Sounds like an awesome job. I can't relocate, don't keep up with the news, have a terrible attitude, and am only somewhat literate, but I use; a ton; of semicolons; and I think I would be perfect fit. When can I start?

paranoid_android74
paranoid_android74 SuperDork
2/1/17 11:38 a.m.

It sounds like a dream job for me, but relocating is a sticking point for me.

And I'm not terribly photogenic.

Woody
Woody GRM+ Memberand MegaDork
2/1/17 12:21 p.m.

I am presently eligible for retirement from my current position, and I could pay off my mortgage by selling all of my snow removal equipment on Craigslist.

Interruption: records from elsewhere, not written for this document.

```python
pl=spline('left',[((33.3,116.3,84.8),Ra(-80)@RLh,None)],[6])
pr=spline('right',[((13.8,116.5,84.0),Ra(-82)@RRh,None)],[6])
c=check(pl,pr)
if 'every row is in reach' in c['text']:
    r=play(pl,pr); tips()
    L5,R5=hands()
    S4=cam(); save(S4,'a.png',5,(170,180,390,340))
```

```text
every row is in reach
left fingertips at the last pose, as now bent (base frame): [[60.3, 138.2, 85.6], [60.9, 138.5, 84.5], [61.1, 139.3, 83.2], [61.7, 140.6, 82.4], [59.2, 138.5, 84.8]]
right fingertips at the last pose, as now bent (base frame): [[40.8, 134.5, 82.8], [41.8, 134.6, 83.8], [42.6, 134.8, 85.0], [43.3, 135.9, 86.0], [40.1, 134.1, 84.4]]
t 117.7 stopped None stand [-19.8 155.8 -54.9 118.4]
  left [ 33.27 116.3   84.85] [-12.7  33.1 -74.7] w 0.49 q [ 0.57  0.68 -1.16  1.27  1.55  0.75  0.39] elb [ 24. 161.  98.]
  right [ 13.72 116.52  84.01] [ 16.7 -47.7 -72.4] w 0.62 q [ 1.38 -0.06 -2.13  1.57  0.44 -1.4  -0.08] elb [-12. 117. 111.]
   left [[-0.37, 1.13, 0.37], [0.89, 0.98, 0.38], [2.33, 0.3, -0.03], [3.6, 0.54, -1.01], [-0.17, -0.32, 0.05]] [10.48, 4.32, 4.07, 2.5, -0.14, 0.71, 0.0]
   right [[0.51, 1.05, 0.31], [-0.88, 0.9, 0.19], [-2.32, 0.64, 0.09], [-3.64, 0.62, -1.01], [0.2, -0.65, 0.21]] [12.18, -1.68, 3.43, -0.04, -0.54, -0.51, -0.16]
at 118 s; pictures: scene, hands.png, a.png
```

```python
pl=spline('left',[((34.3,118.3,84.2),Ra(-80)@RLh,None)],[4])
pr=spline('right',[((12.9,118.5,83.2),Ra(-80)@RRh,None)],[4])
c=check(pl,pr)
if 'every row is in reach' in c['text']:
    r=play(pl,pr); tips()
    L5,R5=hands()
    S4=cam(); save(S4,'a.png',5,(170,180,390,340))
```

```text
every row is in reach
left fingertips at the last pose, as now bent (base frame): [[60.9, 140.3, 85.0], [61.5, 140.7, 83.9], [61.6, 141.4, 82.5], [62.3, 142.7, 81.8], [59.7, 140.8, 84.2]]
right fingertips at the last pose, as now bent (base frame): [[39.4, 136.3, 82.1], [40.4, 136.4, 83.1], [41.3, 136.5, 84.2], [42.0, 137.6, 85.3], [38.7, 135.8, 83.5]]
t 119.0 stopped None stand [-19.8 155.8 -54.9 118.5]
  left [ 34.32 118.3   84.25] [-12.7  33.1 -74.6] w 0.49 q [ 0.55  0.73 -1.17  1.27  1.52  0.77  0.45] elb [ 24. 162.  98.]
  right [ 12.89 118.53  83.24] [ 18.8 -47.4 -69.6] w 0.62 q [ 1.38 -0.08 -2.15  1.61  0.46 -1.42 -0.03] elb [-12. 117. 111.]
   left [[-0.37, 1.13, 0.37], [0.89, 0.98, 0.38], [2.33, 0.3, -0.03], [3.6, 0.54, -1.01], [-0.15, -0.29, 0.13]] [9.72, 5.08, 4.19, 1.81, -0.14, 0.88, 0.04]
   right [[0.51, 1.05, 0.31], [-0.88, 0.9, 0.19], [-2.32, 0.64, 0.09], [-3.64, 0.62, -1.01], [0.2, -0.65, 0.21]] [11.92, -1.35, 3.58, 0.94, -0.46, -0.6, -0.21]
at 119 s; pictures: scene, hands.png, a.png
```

Were it not for a delightful eight year old who is firmly entrenched in an outstanding school system, I'd be at your door and pestering you until the local sheriff (possibly my cousin) was asking me to leave, with nothing but a Taser between us.

WildScotsRacing
WildScotsRacing Dork
2/1/17 12:38 p.m.

Spoken by Taggert in Blazing Saddles Twenty Dollar Whore

What do I win?

Duke
Duke MegaDork
2/1/17 12:43 p.m.

I nominate Wally.

Tom Suddard
Tom Suddard GRM+ Memberand Associate Editor
2/1/17 12:45 p.m.
Woody wrote: I am presently eligible for retirement from my current position, and I could pay off my mortgage by selling all of my snow removal equipment on Craigslist. Were it not for a delightful eight year old who is firmly entrenched in an outstanding school system, I'd be at your door and pestering you until the local sheriff (possibly my cousin) was asking me to leave, with nothing but a Taser between us.

For what it's worth, most of us live in the next town north of Holly Hill, which is Ormond Beach. It boasts a great school system and is, at least in our opinion, a very nice place to live.